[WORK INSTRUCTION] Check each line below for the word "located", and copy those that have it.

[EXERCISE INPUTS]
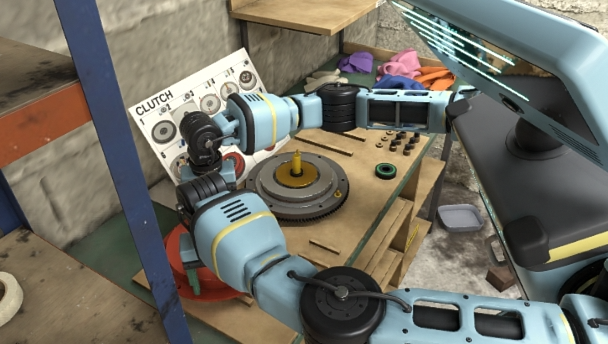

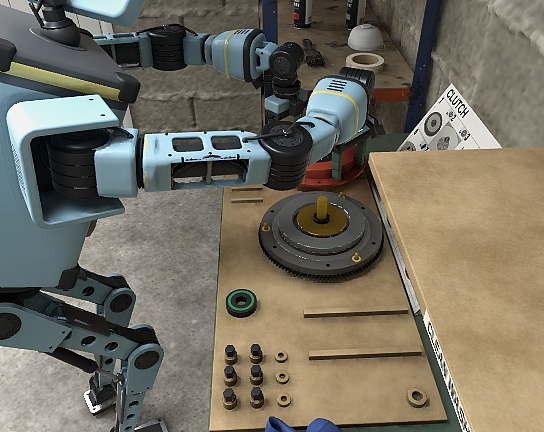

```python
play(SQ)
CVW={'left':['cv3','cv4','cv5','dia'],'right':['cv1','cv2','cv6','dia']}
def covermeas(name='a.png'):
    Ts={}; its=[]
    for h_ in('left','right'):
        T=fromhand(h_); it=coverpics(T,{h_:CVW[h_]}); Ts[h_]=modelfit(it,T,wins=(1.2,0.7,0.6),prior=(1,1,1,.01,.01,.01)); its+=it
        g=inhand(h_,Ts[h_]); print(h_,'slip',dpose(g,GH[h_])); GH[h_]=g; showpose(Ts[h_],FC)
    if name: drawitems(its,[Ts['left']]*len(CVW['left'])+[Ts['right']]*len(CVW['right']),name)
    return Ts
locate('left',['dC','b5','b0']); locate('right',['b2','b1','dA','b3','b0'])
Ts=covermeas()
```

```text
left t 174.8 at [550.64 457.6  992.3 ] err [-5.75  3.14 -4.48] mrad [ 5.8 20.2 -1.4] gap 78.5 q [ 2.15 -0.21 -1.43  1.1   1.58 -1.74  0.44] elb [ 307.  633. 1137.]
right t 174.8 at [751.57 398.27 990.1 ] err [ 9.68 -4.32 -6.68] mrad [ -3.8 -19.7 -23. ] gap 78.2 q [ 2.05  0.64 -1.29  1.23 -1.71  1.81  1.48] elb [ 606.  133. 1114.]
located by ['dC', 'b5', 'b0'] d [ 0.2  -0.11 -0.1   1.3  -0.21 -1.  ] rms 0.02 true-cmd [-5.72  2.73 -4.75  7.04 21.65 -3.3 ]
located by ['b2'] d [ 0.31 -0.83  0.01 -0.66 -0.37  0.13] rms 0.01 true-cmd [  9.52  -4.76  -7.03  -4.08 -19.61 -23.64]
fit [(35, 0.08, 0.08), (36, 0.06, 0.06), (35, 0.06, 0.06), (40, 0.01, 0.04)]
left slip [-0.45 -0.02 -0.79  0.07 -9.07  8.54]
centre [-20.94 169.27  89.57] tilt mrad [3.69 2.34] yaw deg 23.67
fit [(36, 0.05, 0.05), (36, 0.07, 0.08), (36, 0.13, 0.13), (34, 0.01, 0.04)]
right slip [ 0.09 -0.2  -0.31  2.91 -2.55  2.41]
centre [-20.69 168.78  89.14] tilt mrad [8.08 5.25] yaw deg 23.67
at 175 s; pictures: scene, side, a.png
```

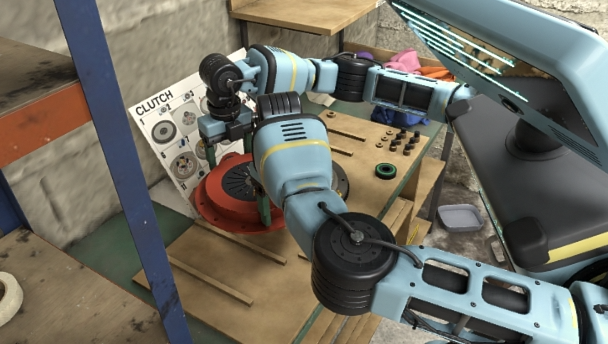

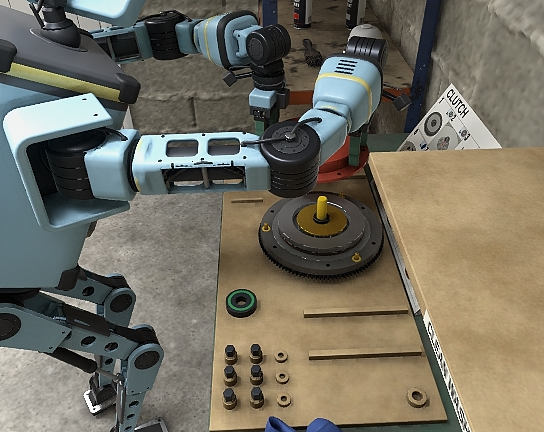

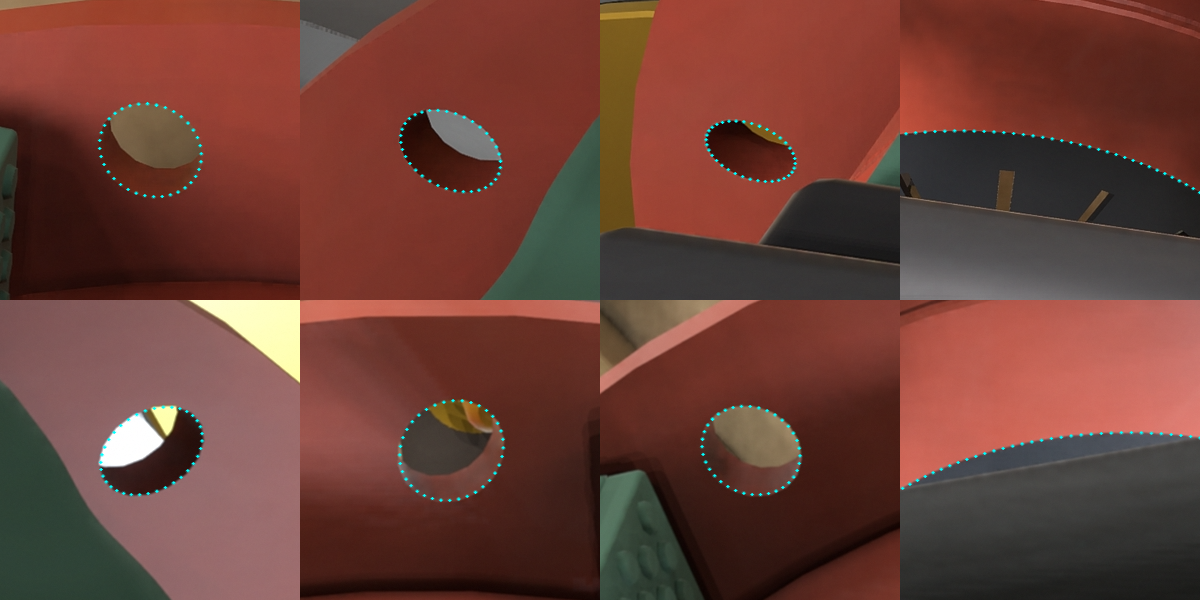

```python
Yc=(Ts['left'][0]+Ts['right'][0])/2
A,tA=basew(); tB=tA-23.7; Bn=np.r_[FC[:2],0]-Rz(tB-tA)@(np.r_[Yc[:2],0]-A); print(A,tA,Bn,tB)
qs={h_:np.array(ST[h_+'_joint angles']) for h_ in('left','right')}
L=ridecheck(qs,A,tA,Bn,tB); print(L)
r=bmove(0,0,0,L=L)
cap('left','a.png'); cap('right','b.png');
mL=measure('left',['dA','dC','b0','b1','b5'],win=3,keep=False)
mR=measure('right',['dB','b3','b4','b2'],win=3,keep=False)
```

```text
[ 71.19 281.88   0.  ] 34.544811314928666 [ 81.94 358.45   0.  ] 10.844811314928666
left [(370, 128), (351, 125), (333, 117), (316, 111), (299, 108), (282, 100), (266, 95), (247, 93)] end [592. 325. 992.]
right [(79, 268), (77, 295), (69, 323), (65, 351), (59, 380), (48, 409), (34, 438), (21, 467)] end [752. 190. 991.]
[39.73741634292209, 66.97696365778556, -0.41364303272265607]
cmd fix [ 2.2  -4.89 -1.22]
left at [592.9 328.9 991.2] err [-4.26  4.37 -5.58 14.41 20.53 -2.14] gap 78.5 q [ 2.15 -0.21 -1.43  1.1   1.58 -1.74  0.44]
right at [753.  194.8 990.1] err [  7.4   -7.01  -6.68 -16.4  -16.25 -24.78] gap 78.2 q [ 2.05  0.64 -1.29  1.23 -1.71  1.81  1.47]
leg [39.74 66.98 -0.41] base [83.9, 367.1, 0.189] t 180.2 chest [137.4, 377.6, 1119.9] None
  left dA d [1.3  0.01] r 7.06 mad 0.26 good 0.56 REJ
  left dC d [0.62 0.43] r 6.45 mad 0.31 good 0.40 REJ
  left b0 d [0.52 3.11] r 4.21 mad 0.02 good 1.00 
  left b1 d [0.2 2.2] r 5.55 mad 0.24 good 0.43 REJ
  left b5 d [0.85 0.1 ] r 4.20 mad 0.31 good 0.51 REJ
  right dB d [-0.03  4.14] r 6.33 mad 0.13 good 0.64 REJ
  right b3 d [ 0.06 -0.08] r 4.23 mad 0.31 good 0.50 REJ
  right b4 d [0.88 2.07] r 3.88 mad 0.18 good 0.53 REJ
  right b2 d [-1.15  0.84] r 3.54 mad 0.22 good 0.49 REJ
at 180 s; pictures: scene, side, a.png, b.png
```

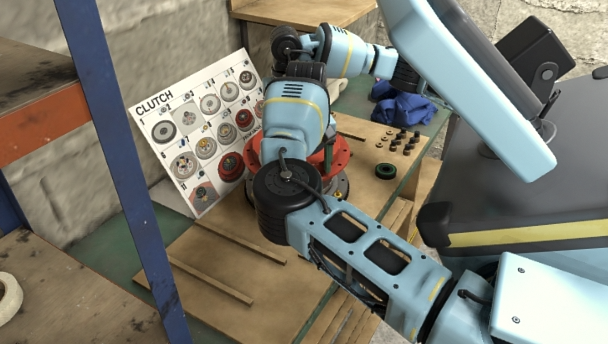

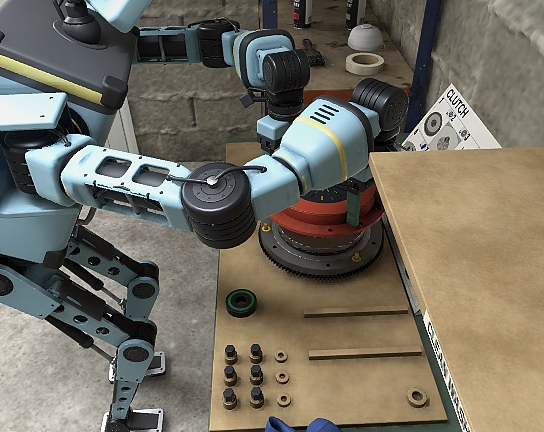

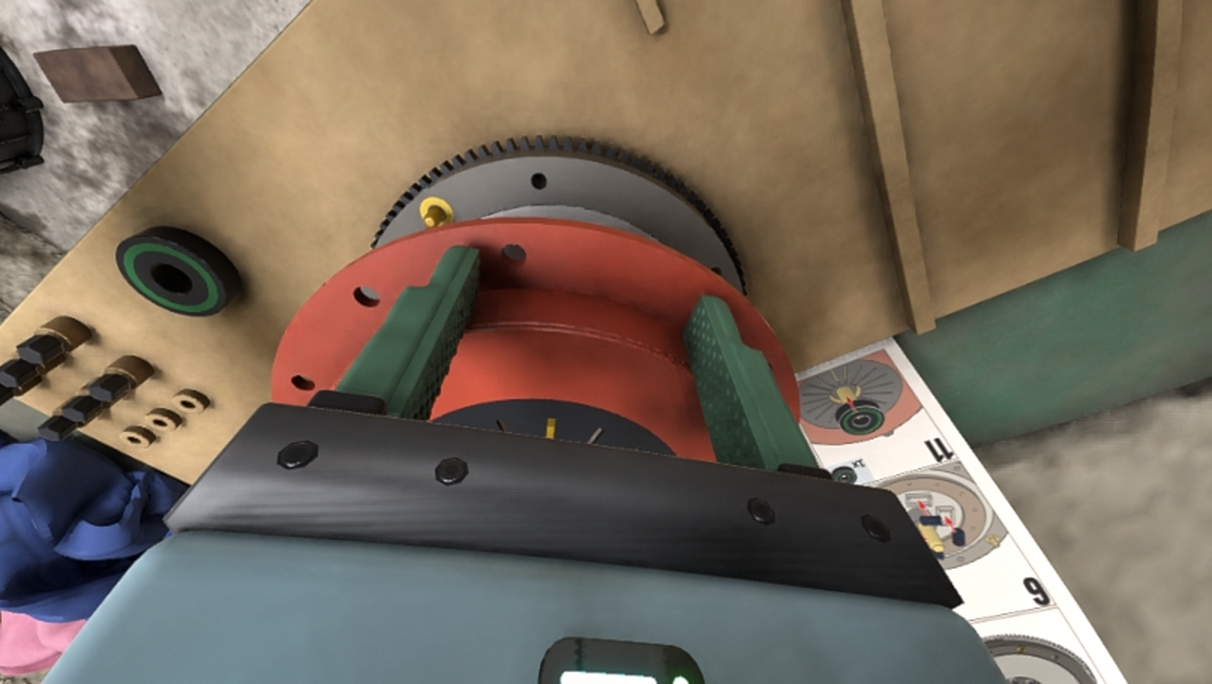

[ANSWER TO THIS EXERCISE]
located by ['dC', 'b5', 'b0'] d [ 0.2  -0.11 -0.1   1.3  -0.21 -1.  ] rms 0.02 true-cmd [-5.72  2.73 -4.75  7.04 21.65 -3.3 ]
located by ['b2'] d [ 0.31 -0.83  0.01 -0.66 -0.37  0.13] rms 0.01 true-cmd [  9.52  -4.76  -7.03  -4.08 -19.61 -23.64]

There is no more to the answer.